Although some 200,000 refugees reside in India, the central government lacks a national legal or policy regime concerning refugees. India is also not a signatory to either the 1951 United Nations Refugee Convention or the 1967 UN Protocol on Refugees. In the absence of international obligations or a national policy, the law that applies to asylum-seekers is the Foreigner’s Act of 1946, which gives the government the power to restrict the movement of non-Indian citizens not just into India but also within the country. The Foreigner’s Act – which defines a foreigner broadly as any person “who is not a citizen of India” – is vague about the differences between temporary residents, tourists, travelers, economic migrants, and refugees.

At present, the Indian government only recognizes about 110,000 Tibetans and 102,000 Sri Lankans as refugees. This may appear arbitrary, but is the product of political considerations. Tibetans who accompanied the Dalai Lama to India in 1959 were allowed to remain as refugees on the grounds that they were fleeing persecution by Chinese forces. They have been provided assistance and protection by the Indian government, and have freedom of movement and access to residence and work permits.

Sri Lankans began migrating to India in 1983 after the outbreak of a civil war between the Sri Lankan government and Tamil separatists. Over 67,000 Sri Lankan refugees remain in Indian camps, and a further 35,000 reside elsewhere in India, although some are in the process of returning. While provided with shelter, food, and allowances in designated camps and access to the informal labor market, their freedom of movement and employment opportunities are limited. Since 2012, India has also granted stay visas or long term visas to both Tibetan and Sri Lankan refugees. These have proved more popular with Tibetans, while Sri Lankans have been more liable to opt for voluntary repatriation.

By contrast, groups from Bangladesh and Pakistan have generally been considered economic migrants by the Indian government. For example, the Indian government never formally regarded those fleeing Bangladesh (then East Pakistan) in 1971 as refugees, despite providing them with considerable aid and assistance. This may have helped ensure their return following the conclusion of the India-Pakistan War in late 1971 that resulted in Bangladesh’s independence.

India’s ambiguity concerning its refugee policy does confer certain advantages. Specifically, it grants discretionary powers to the government to designate refugees and offer them asylum and other benefits.
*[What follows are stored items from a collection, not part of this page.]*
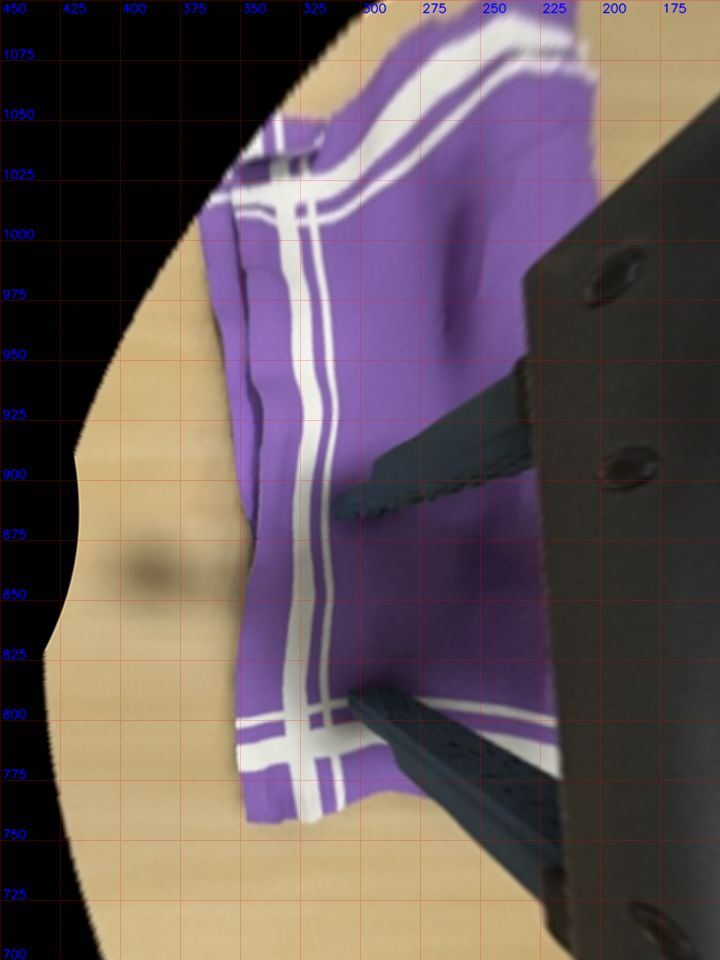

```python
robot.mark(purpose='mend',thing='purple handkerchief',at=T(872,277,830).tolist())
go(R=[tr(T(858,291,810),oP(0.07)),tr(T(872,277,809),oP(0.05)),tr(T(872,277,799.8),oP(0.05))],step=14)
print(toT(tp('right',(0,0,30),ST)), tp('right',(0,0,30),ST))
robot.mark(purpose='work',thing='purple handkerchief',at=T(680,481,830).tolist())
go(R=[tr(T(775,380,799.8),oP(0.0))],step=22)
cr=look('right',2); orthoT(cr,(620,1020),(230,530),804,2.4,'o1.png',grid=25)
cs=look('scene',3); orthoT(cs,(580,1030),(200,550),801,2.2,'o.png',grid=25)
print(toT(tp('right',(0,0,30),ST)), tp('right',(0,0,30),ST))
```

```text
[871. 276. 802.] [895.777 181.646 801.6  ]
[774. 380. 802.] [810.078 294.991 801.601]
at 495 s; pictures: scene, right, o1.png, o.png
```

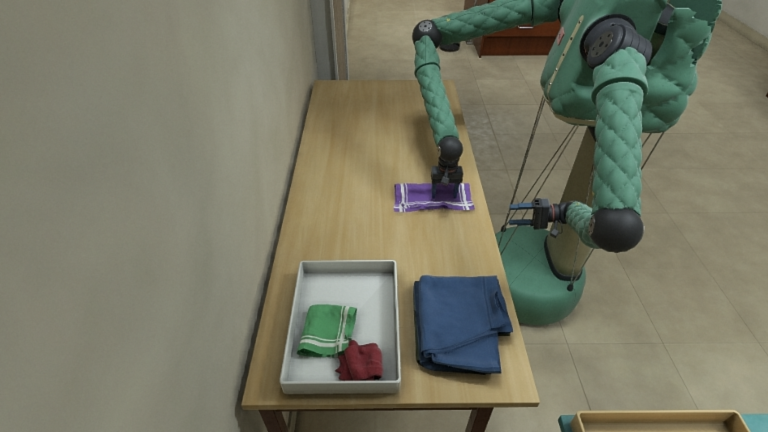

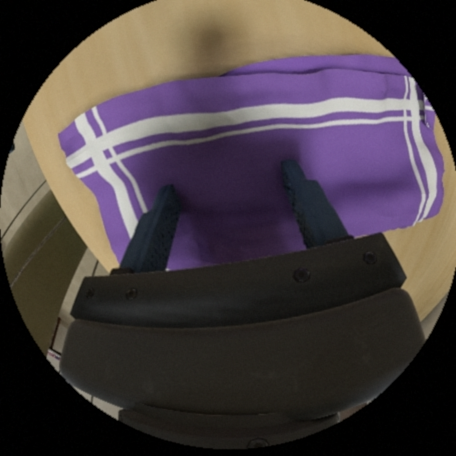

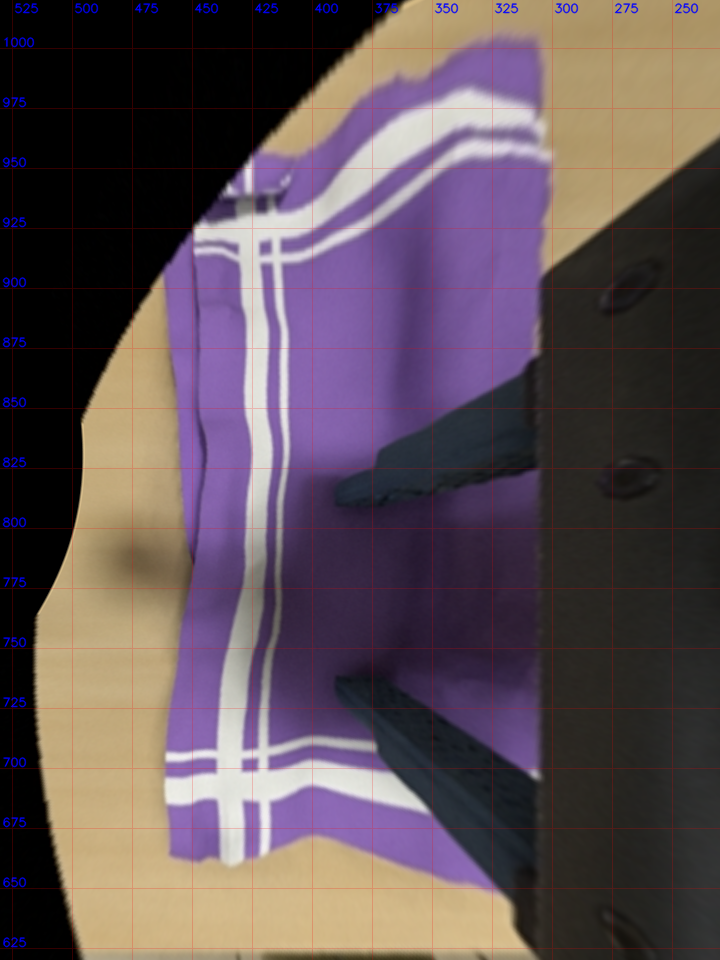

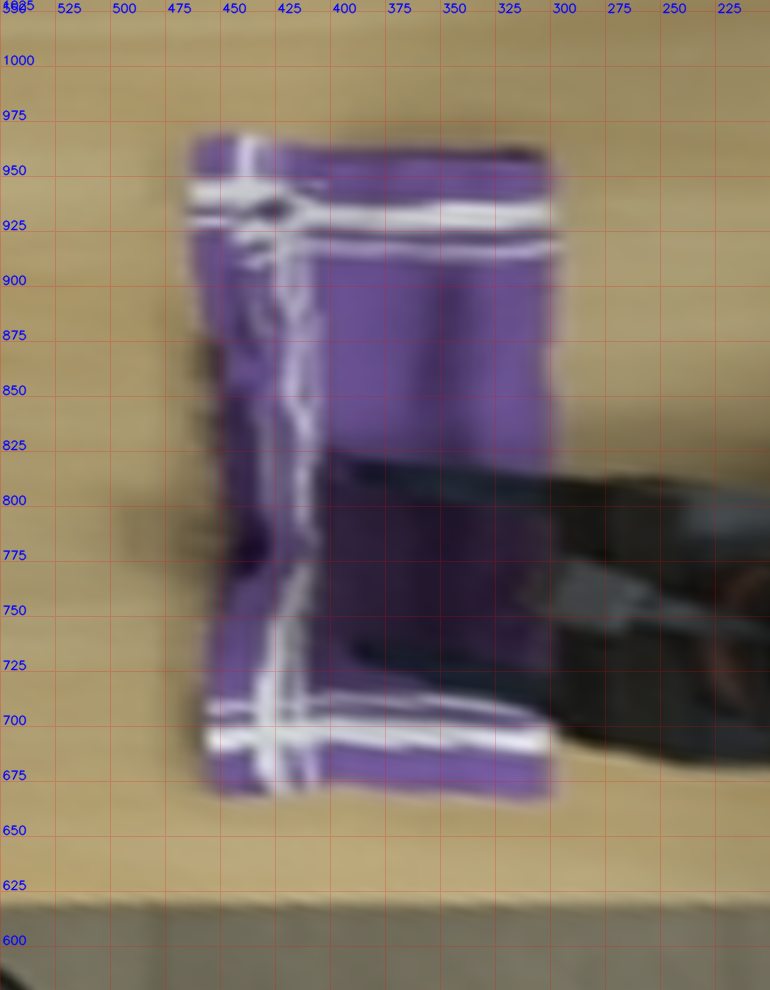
Creating a national policy or joining an international convention would hold India to certain standards and possibly limit options. India’s ambiguity has also led to its developing a unique relationship with the UN High Commissioner for Refugees (UNHCR). India allows the UNHCR to recognize, register, and protect certain groups of people as refugees after evaluating their claims on a case-by-case basis. So, for example, the UNHCR has registered refugees from Myanmar, Afghanistan and Somalia who continue to be treated as “foreign nationals” by the Indian government. More recently, the UNHCR has had to deal with Iraqi and Palestinian applicants seeking to reside in India temporarily, until they can be resettled in third countries such as the United States, United Kingdom, Germany, and Australia.

An Indian crackdown on illegal immigrants – including Rohingya – is consistent with its traditional hesitation about automatically designating asylum seekers as refugees. Over the years, the Indian government has provided assistance to the likes of Bangladeshis and Afghans fleeing war and persecution, but has created disincentives for them to stay on in India permanently. In the absence of a standard refugee policy, we can expect this approach to continue.